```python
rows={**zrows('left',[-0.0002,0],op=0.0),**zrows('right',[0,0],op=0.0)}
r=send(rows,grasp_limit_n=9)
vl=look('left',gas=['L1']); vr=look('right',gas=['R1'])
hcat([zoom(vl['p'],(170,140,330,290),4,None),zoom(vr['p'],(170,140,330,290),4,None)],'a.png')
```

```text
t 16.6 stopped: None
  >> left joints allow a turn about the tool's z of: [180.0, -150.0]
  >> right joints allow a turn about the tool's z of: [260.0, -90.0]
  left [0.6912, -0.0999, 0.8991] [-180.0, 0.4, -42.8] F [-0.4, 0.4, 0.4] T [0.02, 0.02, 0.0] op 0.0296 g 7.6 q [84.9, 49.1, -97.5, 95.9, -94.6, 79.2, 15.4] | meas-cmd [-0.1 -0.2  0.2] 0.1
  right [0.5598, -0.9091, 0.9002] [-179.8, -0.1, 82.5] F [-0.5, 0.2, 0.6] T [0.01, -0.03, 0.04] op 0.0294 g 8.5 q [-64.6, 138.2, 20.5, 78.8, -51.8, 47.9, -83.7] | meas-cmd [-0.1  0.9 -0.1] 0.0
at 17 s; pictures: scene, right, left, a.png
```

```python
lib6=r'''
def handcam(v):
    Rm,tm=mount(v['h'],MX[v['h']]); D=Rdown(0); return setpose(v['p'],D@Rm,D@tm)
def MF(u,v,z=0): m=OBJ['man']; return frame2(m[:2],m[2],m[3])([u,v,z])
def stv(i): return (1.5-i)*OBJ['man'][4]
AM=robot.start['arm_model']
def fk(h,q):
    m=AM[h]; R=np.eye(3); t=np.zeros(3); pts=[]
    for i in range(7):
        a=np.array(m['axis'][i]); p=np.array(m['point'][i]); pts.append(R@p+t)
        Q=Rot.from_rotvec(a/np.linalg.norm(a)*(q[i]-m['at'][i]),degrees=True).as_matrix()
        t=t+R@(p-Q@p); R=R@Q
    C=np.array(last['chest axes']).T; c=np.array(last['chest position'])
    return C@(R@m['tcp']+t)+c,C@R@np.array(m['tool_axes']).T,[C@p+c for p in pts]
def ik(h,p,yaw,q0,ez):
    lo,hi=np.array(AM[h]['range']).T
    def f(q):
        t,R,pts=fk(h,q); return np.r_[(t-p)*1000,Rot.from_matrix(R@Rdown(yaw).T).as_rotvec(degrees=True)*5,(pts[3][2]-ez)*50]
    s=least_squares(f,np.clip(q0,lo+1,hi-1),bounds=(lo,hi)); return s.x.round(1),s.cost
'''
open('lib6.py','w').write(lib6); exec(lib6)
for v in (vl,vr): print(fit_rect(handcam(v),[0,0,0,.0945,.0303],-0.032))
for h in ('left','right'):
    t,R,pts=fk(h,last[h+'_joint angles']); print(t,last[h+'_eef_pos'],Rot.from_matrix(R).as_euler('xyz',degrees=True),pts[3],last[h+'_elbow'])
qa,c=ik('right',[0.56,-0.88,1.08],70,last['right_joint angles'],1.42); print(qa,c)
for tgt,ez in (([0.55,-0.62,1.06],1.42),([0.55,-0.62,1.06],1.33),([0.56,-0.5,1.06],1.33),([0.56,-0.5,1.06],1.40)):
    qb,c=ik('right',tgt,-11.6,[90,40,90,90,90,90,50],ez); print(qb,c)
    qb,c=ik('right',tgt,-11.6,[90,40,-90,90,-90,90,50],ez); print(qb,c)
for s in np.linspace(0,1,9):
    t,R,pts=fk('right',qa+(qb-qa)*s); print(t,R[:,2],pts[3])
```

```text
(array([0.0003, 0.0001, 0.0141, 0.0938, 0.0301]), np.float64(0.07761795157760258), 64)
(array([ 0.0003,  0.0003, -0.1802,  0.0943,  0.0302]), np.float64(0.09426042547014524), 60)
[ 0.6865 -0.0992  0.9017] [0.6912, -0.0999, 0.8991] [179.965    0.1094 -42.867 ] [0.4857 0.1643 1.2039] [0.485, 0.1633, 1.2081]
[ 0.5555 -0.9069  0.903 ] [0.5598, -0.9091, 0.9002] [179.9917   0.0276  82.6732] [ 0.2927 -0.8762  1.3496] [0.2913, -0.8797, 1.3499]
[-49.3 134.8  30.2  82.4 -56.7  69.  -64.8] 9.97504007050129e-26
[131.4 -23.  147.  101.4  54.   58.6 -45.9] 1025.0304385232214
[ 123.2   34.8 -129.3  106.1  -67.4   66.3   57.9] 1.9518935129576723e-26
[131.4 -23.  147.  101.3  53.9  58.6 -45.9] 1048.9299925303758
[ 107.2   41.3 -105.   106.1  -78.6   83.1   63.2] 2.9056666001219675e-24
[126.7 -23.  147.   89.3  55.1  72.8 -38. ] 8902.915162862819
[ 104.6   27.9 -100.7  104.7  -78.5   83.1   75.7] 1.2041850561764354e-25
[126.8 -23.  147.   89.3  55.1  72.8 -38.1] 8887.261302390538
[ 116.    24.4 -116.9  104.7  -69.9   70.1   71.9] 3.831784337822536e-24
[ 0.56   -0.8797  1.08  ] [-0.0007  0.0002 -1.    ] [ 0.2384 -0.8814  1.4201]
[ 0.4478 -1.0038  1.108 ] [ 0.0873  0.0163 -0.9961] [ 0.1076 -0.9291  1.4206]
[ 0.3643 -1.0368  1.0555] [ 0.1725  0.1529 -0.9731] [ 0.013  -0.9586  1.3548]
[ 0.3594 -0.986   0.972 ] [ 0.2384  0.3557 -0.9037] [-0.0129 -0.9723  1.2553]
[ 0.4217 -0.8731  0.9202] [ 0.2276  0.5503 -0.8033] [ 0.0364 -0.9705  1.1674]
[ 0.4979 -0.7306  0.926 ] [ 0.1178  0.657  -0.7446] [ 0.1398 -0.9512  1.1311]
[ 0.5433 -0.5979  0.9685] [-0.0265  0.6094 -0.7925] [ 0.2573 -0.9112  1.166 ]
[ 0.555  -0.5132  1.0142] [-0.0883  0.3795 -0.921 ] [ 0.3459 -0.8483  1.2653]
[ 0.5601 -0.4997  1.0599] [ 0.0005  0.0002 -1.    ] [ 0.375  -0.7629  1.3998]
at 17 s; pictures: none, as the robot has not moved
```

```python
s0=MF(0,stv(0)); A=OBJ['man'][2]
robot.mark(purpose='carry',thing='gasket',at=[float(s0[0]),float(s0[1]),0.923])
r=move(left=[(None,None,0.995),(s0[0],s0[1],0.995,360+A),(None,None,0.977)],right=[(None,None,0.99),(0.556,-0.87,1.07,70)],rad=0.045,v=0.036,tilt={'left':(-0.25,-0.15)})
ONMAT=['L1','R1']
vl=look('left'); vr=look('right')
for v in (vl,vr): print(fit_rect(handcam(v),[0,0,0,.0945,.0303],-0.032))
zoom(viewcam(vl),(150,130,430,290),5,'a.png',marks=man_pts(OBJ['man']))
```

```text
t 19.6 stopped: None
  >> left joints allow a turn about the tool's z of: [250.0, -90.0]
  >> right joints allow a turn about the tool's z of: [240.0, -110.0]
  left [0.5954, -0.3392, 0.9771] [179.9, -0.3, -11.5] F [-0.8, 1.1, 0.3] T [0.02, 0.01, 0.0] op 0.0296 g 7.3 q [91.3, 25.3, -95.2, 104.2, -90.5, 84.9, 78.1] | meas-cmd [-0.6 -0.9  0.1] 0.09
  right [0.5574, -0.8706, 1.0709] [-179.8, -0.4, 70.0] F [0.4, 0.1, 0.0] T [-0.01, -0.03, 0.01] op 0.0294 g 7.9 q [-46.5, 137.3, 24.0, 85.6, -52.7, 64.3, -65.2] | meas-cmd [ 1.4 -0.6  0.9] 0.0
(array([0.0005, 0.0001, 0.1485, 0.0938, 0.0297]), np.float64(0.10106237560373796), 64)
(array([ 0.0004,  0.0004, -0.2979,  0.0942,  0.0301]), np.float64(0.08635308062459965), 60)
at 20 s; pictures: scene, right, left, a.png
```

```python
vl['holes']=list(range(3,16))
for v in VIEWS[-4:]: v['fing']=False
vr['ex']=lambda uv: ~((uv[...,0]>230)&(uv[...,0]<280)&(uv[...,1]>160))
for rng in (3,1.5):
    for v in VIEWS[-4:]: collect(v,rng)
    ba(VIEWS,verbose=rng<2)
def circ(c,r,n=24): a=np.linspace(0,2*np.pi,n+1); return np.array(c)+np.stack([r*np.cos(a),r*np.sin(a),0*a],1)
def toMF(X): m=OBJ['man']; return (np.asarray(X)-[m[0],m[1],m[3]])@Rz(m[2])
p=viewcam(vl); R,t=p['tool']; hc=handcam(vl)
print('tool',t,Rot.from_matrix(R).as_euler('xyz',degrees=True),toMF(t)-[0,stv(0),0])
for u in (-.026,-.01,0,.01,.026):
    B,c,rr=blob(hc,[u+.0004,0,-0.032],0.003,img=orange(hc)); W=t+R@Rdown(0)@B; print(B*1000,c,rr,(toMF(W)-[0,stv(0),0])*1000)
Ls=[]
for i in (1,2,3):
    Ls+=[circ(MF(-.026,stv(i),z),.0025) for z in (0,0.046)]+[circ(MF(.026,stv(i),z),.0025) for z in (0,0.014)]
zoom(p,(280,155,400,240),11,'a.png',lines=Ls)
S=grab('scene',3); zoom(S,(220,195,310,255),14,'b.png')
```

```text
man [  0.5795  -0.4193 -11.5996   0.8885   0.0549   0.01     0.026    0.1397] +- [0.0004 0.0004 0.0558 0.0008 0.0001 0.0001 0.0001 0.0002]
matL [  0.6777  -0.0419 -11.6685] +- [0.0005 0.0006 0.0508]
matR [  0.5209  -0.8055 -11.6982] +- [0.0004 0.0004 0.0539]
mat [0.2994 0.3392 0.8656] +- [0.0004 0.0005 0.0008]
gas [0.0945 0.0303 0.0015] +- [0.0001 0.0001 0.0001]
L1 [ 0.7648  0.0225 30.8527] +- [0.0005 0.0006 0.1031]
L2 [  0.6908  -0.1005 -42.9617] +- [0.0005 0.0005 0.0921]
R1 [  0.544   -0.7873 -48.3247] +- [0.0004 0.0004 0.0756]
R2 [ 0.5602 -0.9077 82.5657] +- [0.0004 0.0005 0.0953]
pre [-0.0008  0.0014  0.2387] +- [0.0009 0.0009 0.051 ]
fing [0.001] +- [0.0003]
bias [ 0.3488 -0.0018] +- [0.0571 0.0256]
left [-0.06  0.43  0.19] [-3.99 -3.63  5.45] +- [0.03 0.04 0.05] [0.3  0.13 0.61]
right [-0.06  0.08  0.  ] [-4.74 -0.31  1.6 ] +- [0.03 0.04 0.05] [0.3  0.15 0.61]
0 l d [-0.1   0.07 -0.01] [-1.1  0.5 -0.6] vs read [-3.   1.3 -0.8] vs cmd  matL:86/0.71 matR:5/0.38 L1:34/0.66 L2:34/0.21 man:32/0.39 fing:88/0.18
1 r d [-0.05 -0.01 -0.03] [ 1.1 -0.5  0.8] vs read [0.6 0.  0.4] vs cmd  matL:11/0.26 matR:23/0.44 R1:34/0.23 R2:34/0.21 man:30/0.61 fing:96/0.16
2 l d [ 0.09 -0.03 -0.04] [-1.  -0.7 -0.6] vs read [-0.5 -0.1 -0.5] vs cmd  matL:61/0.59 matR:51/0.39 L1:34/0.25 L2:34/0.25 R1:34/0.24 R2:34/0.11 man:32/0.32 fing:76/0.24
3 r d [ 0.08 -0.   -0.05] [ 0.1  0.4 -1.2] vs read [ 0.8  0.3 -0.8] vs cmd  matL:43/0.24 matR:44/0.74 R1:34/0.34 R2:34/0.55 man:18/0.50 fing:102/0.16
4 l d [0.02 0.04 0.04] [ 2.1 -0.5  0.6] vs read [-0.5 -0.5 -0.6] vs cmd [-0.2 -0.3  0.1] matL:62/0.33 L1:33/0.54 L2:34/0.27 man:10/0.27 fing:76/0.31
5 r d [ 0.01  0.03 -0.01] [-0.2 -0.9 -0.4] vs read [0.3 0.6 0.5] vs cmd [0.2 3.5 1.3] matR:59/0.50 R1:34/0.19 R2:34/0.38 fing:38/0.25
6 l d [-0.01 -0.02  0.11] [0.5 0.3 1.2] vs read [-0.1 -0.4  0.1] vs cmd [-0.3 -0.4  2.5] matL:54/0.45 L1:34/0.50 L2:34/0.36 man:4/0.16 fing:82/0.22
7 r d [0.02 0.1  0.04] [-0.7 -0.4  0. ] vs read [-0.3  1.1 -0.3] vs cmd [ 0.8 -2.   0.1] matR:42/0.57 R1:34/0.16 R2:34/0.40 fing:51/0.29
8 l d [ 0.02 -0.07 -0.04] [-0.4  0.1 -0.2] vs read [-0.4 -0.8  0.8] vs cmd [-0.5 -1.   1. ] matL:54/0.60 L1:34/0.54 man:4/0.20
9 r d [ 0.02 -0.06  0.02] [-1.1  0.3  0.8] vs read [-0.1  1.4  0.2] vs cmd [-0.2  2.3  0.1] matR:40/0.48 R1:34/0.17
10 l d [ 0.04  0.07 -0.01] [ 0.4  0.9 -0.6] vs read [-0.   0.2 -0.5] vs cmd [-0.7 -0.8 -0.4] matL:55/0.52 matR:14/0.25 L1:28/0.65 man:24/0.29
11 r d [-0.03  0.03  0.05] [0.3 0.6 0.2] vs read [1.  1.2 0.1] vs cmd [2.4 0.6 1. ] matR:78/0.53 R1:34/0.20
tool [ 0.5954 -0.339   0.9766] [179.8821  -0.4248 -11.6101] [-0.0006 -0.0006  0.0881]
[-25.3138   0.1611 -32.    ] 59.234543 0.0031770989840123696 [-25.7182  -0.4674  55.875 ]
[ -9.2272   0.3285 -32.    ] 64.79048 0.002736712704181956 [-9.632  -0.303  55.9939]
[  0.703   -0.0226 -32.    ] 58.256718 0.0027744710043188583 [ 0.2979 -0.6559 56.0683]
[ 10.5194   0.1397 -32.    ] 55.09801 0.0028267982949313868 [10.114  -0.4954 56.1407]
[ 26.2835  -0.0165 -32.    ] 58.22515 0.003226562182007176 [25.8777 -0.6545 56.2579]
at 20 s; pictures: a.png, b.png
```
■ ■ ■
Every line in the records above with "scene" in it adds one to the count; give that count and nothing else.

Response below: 3